The strongest process is boring in the best possible way. Use accessible components. Set contrast standards in the design system. Define button sizes and focus styles before development starts. Write labels and error messages with the same care you give headlines and calls to action. Then test real pages with real keyboards and real zoom levels.
A practical testing rhythm usually includes automated scans, manual keyboard testing, zoom checks at 200%, screen reader spot checks, and mobile testing for target size and spacing. For teams weighing tooling, EnableAll’s 2026 comparison of Shopify accessibility apps sketches the trade-offs between automated checkers, helper widgets and remediation workflows, underscoring why human verification still matters. Automated tools catch a lot, but they do not know whether your checkout becomes confusing on step three. Humans still need to try the thing.
Which website pages to audit first for accessibility
If your site is large, do not wait for a perfect full-site audit before fixing anything. Start with the pages where a usability miss costs the most money or causes the most friction.
Good first targets usually include your homepage hero CTAs, top landing pages, product detail pages, cart and checkout steps, donation pages, membership signup flows, course enrollment pages, contact forms, and search or filter tools. Those are the pages where WCAG 2.2 issues tend to show up as lost revenue, lower completion rates, and avoidable support emails.

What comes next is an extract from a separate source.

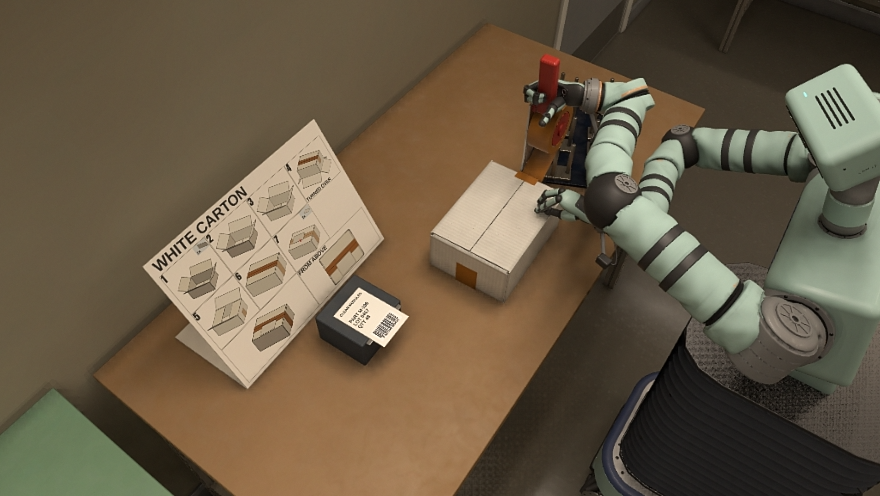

It also helps to think by task, not just by template. Can someone tab from the main menu to the primary CTA? Can they tell where focus is at all times? Can they submit a form without using a mouse? Can they correct one field error without re-entering everything? Can they tap the right button on a small phone screen while standing in a parking lot with the sun blasting the display? If the answer is no, that is not just an accessibility gap. It is a conversion leak.
For teams building sales-focused websites, this is where accessibility gets very practical. The goal is not to chase a badge. The goal is to remove friction from the moments that matter most.
And that starts with a checklist, a keyboard, and a willingness to fix the stuff that looked “fine” until someone actually tried to use it.